Women’s euro is less than men’s

Akava has initiated a campaign aimed at promoting gender pay equality. The amount of women’s euro or female euro on the payslip remains significantly lower than that of men.  

“In 2014, the total earnings of women were approximately 82 per cent of men’s earnings. This figure includes any result-based bonuses paid. In 2010, the earnings of women were about 81 per cent of men’s earnings, so there has essentially been no change,” says Joonas Miettinen, Researcher at Akava.

Women’s earnings in relation to men’s earnings

These figures were taken from the Structure of Earnings statistics published by Statistics Finland. Miettinen digs even deeper for older statistics. In 2006, the total earnings of women were approximately 79 per cent of men’s earnings.

This gender pay gap will continue to be a burden for today's wage and salary earners long into the future. Lower pay means a lower pension as well.

The gender pay gap varies by professional groupings and employer sectors. The gap is the least among senior specialists working for the State. In this group, women earn approximately 95 per cent of what men earn.

“The State has stepped up in terms of gender pay equality. Statistically, the greatest pay gap is found among directors in the municipal sector,” states Miettinen.

According to statistics, female directors employed by the State earn more than men, but there is a certain bias in the figures. Military officers are classified as higher civil servants. They earn less than other directors, and the majority of military officers are men.

The statistics of Statistics Finland contain no information about the earnings of directors or executives in the private sector. This means that the statistics are missing earnings information for about twenty thousand directors or executives. If earnings information for upper management in companies were to be included, it would likely amplify the gender gap. A study was carried out in Sweden that showed a difference of 27 per cent between the earnings of male and female directors within the private sector.

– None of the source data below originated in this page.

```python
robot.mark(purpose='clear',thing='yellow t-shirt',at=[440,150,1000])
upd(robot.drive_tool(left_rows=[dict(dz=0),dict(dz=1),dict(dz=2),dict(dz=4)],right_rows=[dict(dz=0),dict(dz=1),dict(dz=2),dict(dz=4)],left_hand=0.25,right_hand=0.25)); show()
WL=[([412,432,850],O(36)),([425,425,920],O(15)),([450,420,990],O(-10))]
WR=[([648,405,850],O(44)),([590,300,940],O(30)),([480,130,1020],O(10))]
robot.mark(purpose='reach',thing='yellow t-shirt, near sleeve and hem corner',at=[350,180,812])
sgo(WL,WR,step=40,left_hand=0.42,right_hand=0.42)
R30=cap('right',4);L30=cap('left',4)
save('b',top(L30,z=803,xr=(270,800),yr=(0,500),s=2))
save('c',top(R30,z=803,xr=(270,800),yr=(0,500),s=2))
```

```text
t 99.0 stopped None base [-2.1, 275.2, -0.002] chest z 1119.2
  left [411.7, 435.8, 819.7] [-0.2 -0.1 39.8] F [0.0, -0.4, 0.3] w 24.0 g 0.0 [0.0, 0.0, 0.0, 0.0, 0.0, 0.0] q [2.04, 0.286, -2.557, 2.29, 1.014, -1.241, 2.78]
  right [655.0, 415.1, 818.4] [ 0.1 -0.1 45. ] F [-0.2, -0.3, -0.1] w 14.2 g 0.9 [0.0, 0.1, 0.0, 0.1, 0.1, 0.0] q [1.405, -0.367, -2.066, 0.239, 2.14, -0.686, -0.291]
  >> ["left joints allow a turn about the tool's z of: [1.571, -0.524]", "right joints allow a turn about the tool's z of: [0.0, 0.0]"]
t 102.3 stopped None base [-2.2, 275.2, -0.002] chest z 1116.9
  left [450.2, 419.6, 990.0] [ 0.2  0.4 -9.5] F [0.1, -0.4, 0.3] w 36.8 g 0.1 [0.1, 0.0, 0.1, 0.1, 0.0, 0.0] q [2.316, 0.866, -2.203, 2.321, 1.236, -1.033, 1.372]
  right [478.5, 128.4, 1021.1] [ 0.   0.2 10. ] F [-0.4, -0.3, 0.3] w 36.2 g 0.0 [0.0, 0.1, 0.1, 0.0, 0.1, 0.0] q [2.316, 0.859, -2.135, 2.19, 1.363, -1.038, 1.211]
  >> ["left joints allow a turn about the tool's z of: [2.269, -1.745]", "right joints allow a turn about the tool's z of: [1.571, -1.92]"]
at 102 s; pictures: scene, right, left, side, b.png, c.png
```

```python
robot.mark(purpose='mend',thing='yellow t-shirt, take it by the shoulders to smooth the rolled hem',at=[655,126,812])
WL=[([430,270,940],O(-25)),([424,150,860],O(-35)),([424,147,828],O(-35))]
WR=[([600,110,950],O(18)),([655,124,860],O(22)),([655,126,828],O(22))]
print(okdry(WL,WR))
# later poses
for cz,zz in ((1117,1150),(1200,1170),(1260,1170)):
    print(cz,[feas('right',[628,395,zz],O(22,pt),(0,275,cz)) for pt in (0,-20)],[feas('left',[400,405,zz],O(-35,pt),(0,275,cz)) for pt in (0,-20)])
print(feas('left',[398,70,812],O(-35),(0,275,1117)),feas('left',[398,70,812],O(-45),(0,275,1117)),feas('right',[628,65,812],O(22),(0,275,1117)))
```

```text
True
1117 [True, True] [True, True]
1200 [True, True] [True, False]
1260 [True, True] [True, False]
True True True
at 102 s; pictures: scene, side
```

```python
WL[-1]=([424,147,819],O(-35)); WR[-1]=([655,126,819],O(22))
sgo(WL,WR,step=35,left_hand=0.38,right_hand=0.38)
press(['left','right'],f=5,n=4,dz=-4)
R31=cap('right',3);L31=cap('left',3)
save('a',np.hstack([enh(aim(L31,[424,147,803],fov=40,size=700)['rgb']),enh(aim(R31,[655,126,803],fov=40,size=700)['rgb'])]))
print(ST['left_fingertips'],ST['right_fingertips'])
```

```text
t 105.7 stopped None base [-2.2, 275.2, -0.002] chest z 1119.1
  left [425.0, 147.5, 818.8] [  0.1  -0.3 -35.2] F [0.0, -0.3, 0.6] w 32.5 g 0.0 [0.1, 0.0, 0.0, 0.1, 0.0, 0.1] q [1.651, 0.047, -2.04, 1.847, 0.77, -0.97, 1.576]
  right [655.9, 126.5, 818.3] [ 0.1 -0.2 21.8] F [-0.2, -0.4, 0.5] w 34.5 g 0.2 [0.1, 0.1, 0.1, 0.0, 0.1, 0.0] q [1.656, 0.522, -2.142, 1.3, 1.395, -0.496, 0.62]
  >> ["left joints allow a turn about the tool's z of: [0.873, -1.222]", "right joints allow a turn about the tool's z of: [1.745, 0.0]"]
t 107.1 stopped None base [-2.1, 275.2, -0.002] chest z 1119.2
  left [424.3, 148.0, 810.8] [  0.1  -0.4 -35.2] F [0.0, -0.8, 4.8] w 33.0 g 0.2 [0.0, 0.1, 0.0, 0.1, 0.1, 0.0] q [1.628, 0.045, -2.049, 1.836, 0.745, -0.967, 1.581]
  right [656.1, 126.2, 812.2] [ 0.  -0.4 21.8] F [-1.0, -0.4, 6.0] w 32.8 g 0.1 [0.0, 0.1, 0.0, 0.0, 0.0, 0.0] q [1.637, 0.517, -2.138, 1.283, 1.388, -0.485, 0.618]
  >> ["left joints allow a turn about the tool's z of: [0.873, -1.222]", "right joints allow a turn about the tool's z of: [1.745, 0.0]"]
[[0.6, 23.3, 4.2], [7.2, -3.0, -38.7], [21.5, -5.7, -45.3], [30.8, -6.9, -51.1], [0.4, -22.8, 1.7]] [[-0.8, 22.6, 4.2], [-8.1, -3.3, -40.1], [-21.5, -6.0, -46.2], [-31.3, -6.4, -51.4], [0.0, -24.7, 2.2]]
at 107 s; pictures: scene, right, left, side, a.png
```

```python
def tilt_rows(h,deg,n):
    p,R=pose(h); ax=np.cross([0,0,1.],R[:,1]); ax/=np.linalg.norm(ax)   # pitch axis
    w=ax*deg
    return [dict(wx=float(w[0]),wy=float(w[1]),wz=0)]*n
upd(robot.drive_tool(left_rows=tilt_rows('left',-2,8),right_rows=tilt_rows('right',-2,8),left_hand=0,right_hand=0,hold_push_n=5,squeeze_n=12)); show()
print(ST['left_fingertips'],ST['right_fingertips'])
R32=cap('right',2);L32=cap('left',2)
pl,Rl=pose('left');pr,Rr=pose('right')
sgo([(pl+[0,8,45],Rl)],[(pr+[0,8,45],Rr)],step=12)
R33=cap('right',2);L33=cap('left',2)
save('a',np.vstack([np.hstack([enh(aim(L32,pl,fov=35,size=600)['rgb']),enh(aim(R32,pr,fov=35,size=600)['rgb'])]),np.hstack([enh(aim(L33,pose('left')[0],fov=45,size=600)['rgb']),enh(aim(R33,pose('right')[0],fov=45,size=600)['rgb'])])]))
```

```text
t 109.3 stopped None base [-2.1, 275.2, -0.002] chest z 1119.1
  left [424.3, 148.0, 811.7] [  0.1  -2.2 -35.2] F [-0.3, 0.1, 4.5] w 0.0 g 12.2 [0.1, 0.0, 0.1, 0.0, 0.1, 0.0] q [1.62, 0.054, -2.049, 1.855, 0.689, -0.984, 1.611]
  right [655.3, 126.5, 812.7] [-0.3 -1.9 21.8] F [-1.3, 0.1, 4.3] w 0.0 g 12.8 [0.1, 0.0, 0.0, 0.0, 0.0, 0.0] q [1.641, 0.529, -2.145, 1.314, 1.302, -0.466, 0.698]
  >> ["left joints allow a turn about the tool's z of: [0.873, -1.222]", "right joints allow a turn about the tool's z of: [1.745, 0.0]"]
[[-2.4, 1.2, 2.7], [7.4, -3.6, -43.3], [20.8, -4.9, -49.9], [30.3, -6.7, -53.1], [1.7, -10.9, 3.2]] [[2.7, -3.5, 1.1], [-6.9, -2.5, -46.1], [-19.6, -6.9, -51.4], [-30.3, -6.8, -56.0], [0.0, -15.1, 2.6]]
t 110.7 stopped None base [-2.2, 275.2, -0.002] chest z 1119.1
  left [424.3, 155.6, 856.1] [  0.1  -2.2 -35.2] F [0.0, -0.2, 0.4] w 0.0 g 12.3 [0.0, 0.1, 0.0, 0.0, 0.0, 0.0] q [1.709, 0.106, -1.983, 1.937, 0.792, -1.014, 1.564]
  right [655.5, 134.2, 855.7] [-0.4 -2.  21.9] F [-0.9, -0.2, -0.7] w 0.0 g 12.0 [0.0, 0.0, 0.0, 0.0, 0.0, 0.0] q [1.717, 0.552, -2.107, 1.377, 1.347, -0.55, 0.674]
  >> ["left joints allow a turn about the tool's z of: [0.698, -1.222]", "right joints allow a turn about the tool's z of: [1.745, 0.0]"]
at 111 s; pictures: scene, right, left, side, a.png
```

Career paths make a difference

Miettinen states that the gender pay gap is also affected by the type of careers that the different genders gravitate towards. Men typically choose professions with higher pay levels. Similarly, the pay gap is affected by the different career paths taken. Women stay for longer periods at home taking care of their families, and men are more often found in higher-paying managerial positions. Additionally, overtime compensation and result-based bonuses further increase the pay gap.

“This doesn’t explain everything, however, and there remains an unexplained difference in the earnings. When we compare the earnings of men and women employed in the same types of jobs, the women’s earnings are still lower than those of men,” explains Miettinen.

He says that Akava affiliates, such as TEK (Academic Engineers and Architects in Finland) and Finnish Business School Graduates, have surveyed the unexplained pay gap. The unexplained portion of the pay gap for Finnish Business Scholl Graduates was 11 per cent in the private sector and 4 per cent in State employment. The gap was lower among the TEK members, at about 5 per cent.

Employers have an obligation

Tarja Arkio, Senior Adviser at Akava specialising in working life issues, says that the unexplained pay gap is largely attributable to the attitudes and unawareness of employers.

“According to law, employers are obligated to pay the same wages for the same work and work of equal value, but some of the employers are apparently unaware of this fact. Employers are also responsible for conducting statutory pay surveys, which would expose differences in earnings.”

Arkio states that gender pay equality is an advantage for companies. According to research, equality in wages improves a company’s result. In Finland, for example, a study conducted by Aalto University showed that equal and justified treatment in terms of salary and wage determination improves pay satisfaction. It also increases employees' commitment to the organisation and creates a more positive atmosphere.

Arkio recognises that the process to diminish the pay gap is slow. In Finland, professions are highly gendered. In a study on the EU level, Finland has a relatively high number of fields dominated by men or women in comparison to other EU countries.

“Men do not transfer to women’s fields, but women have entered male-dominated fields," Arkio says.

After World War II, Finland had high success in exports, and men were employed in industry, transport and building. When the private and public service sector began to grow, it employed mainly women.

“This division has seen little change over the past decades," Arkio states.